The Excel Power Query user interface also seems very clunky by comparison. The process to join two CSV files is:

  • Start Excel.
  • Start Power Query.
  • Load the two data files into Excel power query.
  • Choose the key columns.
  • Choose merge.
  • Choose inner join. Wait 4 minutes 20 seconds.
  • Load the results back into Excel. Wait several more minutes.
  • Save to a .csv file.
  • Total time: ~600 seconds

Whereas in Easy Data Transform you just:

  • Start Easy Data Transform.
  • Drag the 2 files onto the center pane.
  • Click ‘join’.
  • Select the key columns. Wait 5 seconds.
  • Click ‘To file’ and save to a .csv file.
  • Total time: ~30 seconds

join-op

If you have some data to transform, clean or analyze please give Easy Data Transform a try. There is a fully functional free trial. Email me if you have any questions.

 

Easy Data Transform v1.0.0 released

v100-screen-cap

I finally released a paid version of Easy Data Transform today, for both Windows and Mac. I am very pleased with how it has turned out. Obviously it is only v1.0.0, so there is plenty of additional features I could add, including:

  • Batch processing
  • Support for JSON, XML, SQLite input/output
  • More transforms
  • A 64 bit version for Windows
  • A Linux version

But I need to listen carefully to prospective customers to decide which additional features to prioritize in future releases. It might be something I haven’t even thought of.

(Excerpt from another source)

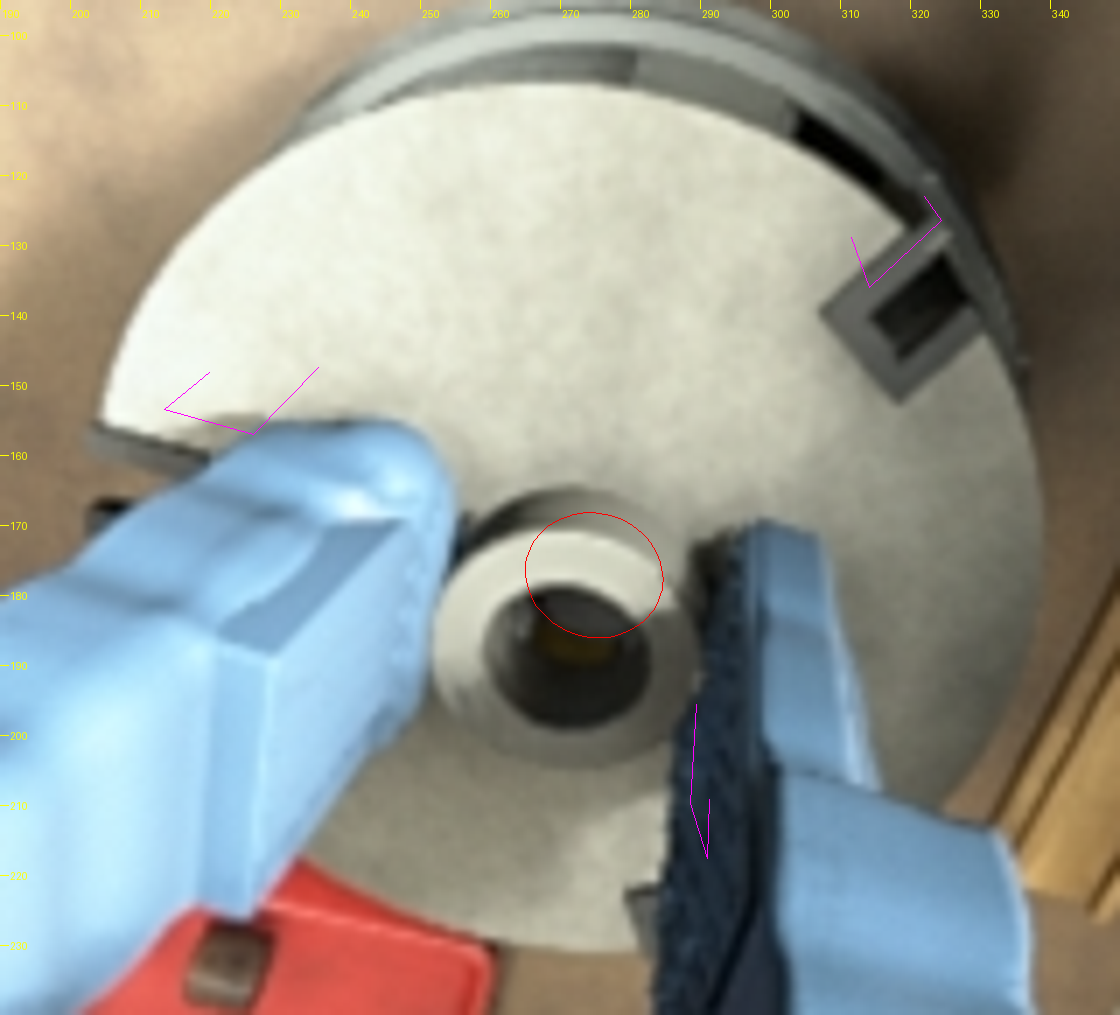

But v1.0.0 already has a really useful core of features. And, if you aren’t embarrassed by v1.0, you didn’t release it early enough. That said, I haven’t cut corners on quality. It has proper documentation and has been through extended beta testing, dogfooding and several rounds of usability and third party testing.

The product has a fully-functional 7 (non-consecutive) day free trial. I think that is enough for prospective customers to decide if it does what they need. I also have a 60 day money-back guarantee.

I have decided to go with a subscription model: $99 / €90 / £75 + tax per person per year. Which covers up to 3 computers. At this price point I can afford some paid promotion and to provide a decent level of support. I am not offering a monthly subscription, as I don’t really want people who are going to pay for 1 month (to do their annual TPS reports) and then cancel.

Have you got some data you need to merge, clean, reformat or de-dupe? Give it a try. You can get a 25% discount if you buy a subscription by the 27th December 2019 using this link.

 

Easy Data Transform

I have been furiously coding a new product. Easy Data Transform. It is a Windows and Mac tool for transforming table and list data from one form to another. Joining, splitting, reformatting, filtering, sorting etc.

easydatatransform

I have been thinking about this product idea for years. In fact I threw together a janky prototype back in 2008. It allows you to perform various operations on a pair of lists.

list-weaver

I used this prototype for jobs such as creating a list of emails of people who had bought Perfect Table Plan v5, but hadn’t upgraded to v6 yet. It worked. But it wasn’t very good. The biggest annoyance was that each operation obliterated everything that came before. Which made it very easy to lose track of where you had got to. And there was no repeatability. It was also limited to lists and it became clear that I really needed something that could also handle tabular data. I never released it.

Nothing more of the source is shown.